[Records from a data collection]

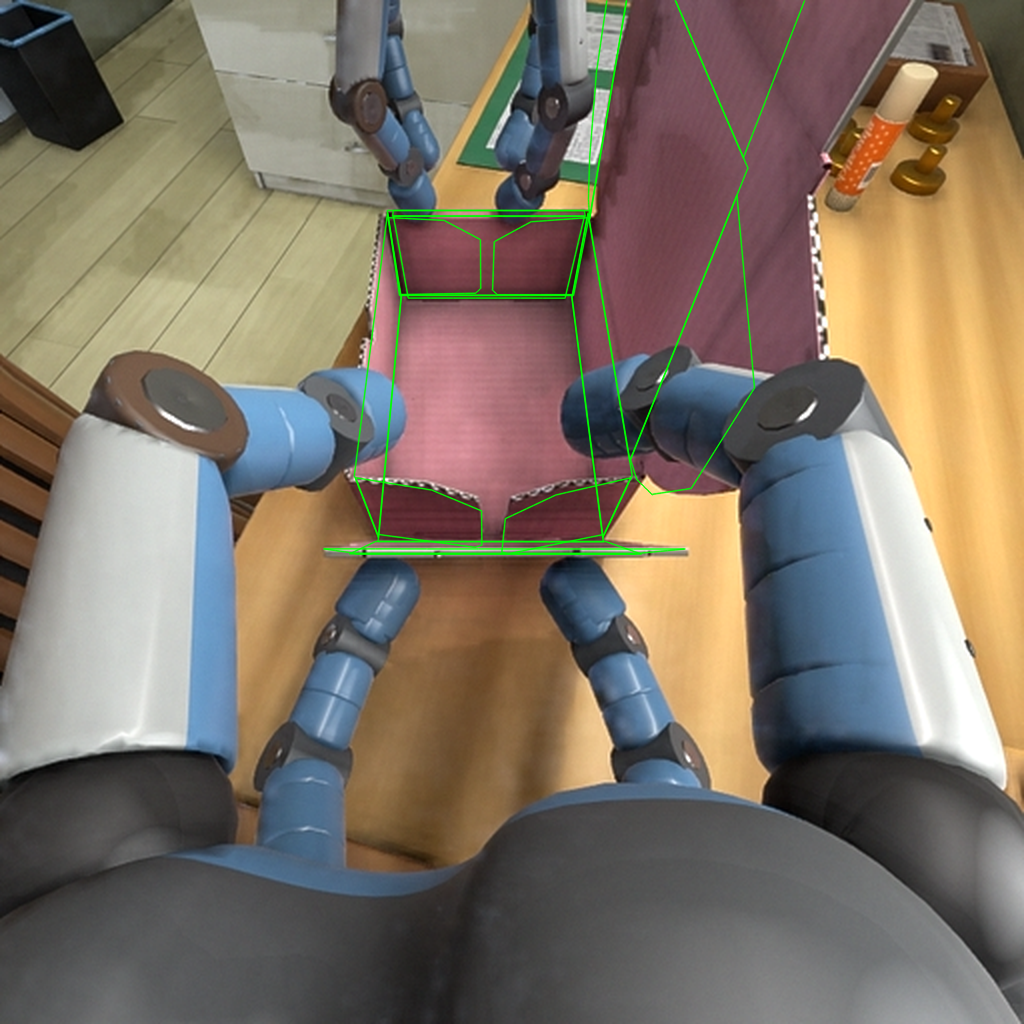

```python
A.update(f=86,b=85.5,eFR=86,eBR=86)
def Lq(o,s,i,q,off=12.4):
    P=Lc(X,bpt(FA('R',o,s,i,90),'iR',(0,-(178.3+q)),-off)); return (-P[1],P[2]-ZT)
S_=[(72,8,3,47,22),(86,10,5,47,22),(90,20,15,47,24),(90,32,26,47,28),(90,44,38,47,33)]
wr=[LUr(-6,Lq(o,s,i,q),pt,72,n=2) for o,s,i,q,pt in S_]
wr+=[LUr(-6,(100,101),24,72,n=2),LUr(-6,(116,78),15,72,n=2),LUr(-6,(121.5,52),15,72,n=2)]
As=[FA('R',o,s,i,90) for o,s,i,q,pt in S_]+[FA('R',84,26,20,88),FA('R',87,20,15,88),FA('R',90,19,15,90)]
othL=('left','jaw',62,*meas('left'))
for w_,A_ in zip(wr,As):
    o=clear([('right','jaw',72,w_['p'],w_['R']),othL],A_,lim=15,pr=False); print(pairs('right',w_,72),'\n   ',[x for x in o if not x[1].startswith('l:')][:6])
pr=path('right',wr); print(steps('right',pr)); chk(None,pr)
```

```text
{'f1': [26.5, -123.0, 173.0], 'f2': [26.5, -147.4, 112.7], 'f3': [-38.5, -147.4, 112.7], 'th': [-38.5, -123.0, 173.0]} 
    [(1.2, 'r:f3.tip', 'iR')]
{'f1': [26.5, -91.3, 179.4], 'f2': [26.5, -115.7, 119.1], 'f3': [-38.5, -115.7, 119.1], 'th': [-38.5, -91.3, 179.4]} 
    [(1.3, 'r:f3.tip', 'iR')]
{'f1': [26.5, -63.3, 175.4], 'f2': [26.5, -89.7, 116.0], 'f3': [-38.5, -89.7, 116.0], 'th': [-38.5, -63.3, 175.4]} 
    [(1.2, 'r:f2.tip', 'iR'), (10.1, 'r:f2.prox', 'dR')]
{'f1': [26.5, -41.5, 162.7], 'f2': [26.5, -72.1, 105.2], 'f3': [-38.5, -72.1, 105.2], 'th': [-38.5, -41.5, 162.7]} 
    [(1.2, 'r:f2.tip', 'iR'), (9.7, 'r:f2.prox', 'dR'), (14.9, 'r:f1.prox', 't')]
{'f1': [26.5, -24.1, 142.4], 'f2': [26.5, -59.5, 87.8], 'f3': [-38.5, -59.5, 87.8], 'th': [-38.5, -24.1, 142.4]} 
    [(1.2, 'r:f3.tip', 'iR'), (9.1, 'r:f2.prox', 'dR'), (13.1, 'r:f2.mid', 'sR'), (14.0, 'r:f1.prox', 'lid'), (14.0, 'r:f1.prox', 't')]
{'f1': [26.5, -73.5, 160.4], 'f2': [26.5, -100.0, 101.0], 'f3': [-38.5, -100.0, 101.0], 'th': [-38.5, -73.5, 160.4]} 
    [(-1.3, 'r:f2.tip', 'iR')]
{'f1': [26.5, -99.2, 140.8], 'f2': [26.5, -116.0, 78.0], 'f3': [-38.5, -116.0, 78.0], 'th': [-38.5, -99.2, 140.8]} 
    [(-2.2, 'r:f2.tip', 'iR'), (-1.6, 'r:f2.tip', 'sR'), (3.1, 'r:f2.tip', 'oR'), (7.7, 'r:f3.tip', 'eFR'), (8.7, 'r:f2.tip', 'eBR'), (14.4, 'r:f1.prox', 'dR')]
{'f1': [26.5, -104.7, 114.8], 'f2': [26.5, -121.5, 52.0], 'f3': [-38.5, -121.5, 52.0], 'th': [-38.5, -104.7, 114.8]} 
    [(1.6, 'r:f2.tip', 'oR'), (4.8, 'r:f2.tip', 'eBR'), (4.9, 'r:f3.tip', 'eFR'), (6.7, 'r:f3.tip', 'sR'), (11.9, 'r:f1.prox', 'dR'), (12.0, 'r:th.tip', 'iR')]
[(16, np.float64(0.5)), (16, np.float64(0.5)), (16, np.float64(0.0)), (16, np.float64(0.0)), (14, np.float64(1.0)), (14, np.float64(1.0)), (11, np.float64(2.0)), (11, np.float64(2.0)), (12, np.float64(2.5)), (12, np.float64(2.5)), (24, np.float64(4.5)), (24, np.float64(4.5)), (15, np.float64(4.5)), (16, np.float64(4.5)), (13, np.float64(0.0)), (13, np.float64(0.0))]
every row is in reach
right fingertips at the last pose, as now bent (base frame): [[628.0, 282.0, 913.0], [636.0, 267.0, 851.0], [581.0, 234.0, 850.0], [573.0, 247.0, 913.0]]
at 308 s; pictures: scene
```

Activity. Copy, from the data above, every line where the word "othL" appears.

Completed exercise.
othL=('left','jaw',62,*meas('left'))
    o=clear([('right','jaw',72,w_['p'],w_['R']),othL],A_,lim=15,pr=False); print(pairs('right',w_,72),'\n   ',[x for x in o if not x[1].startswith('l:')][:6])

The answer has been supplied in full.